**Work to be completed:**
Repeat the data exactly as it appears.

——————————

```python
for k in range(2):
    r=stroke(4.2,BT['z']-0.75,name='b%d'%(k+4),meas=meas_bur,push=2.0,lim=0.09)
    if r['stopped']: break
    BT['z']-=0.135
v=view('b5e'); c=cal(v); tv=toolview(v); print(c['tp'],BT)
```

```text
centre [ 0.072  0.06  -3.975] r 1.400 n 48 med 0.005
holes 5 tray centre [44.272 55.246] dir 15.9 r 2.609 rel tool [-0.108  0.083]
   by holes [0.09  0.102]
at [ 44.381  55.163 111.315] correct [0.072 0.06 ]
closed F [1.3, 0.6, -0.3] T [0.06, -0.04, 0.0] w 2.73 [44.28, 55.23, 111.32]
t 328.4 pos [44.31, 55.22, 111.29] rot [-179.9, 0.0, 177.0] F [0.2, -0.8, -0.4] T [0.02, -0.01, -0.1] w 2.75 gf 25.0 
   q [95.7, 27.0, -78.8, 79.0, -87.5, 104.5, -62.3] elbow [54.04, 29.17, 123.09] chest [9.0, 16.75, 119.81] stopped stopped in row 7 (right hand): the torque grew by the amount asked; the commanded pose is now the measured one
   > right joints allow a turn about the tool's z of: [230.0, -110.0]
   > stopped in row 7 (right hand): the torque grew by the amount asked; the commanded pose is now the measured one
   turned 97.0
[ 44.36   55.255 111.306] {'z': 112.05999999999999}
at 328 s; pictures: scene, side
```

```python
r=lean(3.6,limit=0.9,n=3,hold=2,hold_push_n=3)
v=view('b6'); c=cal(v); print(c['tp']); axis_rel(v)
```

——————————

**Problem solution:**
```python
for k in range(2):
    r=stroke(4.2,BT['z']-0.75,name='b%d'%(k+4),meas=meas_bur,push=2.0,lim=0.09)
    if r['stopped']: break
    BT['z']-=0.135
v=view('b5e'); c=cal(v); tv=toolview(v); print(c['tp'],BT)
```

```text
centre [ 0.072  0.06  -3.975] r 1.400 n 48 med 0.005
holes 5 tray centre [44.272 55.246] dir 15.9 r 2.609 rel tool [-0.108  0.083]
   by holes [0.09  0.102]
at [ 44.381  55.163 111.315] correct [0.072 0.06 ]
closed F [1.3, 0.6, -0.3] T [0.06, -0.04, 0.0] w 2.73 [44.28, 55.23, 111.32]
t 328.4 pos [44.31, 55.22, 111.29] rot [-179.9, 0.0, 177.0] F [0.2, -0.8, -0.4] T [0.02, -0.01, -0.1] w 2.75 gf 25.0 
   q [95.7, 27.0, -78.8, 79.0, -87.5, 104.5, -62.3] elbow [54.04, 29.17, 123.09] chest [9.0, 16.75, 119.81] stopped stopped in row 7 (right hand): the torque grew by the amount asked; the commanded pose is now the measured one
   > right joints allow a turn about the tool's z of: [230.0, -110.0]
   > stopped in row 7 (right hand): the torque grew by the amount asked; the commanded pose is now the measured one
   turned 97.0
[ 44.36   55.255 111.306] {'z': 112.05999999999999}
at 328 s; pictures: scene, side
```

```python
r=lean(3.6,limit=0.9,n=3,hold=2,hold_push_n=3)
v=view('b6'); c=cal(v); print(c['tp']); axis_rel(v)
```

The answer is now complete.